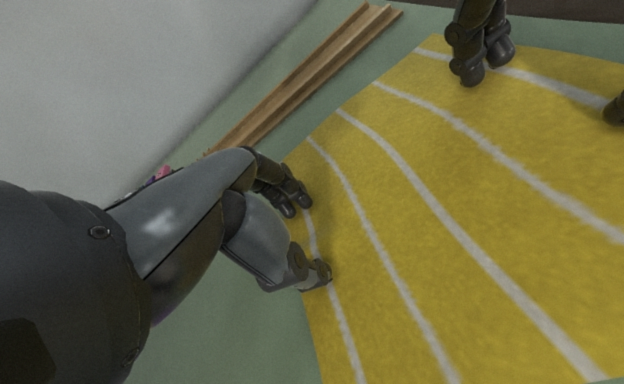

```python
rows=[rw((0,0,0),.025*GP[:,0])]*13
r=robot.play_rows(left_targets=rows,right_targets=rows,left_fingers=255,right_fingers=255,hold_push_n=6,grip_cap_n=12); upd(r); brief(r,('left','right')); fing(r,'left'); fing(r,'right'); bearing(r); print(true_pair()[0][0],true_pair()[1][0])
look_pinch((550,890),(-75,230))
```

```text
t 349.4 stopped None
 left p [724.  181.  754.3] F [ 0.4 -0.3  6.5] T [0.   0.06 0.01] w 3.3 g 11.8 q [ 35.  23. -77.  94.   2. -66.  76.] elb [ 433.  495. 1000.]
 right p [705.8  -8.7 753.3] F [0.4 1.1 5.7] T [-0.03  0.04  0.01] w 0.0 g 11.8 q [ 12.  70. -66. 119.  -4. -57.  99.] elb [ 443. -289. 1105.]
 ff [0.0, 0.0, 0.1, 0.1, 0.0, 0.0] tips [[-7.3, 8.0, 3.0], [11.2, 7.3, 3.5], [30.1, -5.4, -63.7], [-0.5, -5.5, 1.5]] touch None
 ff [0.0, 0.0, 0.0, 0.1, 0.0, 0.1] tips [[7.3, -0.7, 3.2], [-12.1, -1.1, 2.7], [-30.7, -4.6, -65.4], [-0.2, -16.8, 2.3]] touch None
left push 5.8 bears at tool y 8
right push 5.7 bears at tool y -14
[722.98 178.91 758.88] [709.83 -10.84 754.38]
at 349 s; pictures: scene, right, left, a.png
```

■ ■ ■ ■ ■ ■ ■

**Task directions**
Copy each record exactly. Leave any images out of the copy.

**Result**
```python
rows=[rw((0,0,0),.025*GP[:,0])]*13
r=robot.play_rows(left_targets=rows,right_targets=rows,left_fingers=255,right_fingers=255,hold_push_n=6,grip_cap_n=12); upd(r); brief(r,('left','right')); fing(r,'left'); fing(r,'right'); bearing(r); print(true_pair()[0][0],true_pair()[1][0])
look_pinch((550,890),(-75,230))
```

```text
t 349.4 stopped None
 left p [724.  181.  754.3] F [ 0.4 -0.3  6.5] T [0.   0.06 0.01] w 3.3 g 11.8 q [ 35.  23. -77.  94.   2. -66.  76.] elb [ 433.  495. 1000.]
 right p [705.8  -8.7 753.3] F [0.4 1.1 5.7] T [-0.03  0.04  0.01] w 0.0 g 11.8 q [ 12.  70. -66. 119.  -4. -57.  99.] elb [ 443. -289. 1105.]
 ff [0.0, 0.0, 0.1, 0.1, 0.0, 0.0] tips [[-7.3, 8.0, 3.0], [11.2, 7.3, 3.5], [30.1, -5.4, -63.7], [-0.5, -5.5, 1.5]] touch None
 ff [0.0, 0.0, 0.0, 0.1, 0.0, 0.1] tips [[7.3, -0.7, 3.2], [-12.1, -1.1, 2.7], [-30.7, -4.6, -65.4], [-0.2, -16.8, 2.3]] touch None
left push 5.8 bears at tool y 8
right push 5.7 bears at tool y -14
[722.98 178.91 758.88] [709.83 -10.84 754.38]
at 349 s; pictures: scene, right, left, a.png
```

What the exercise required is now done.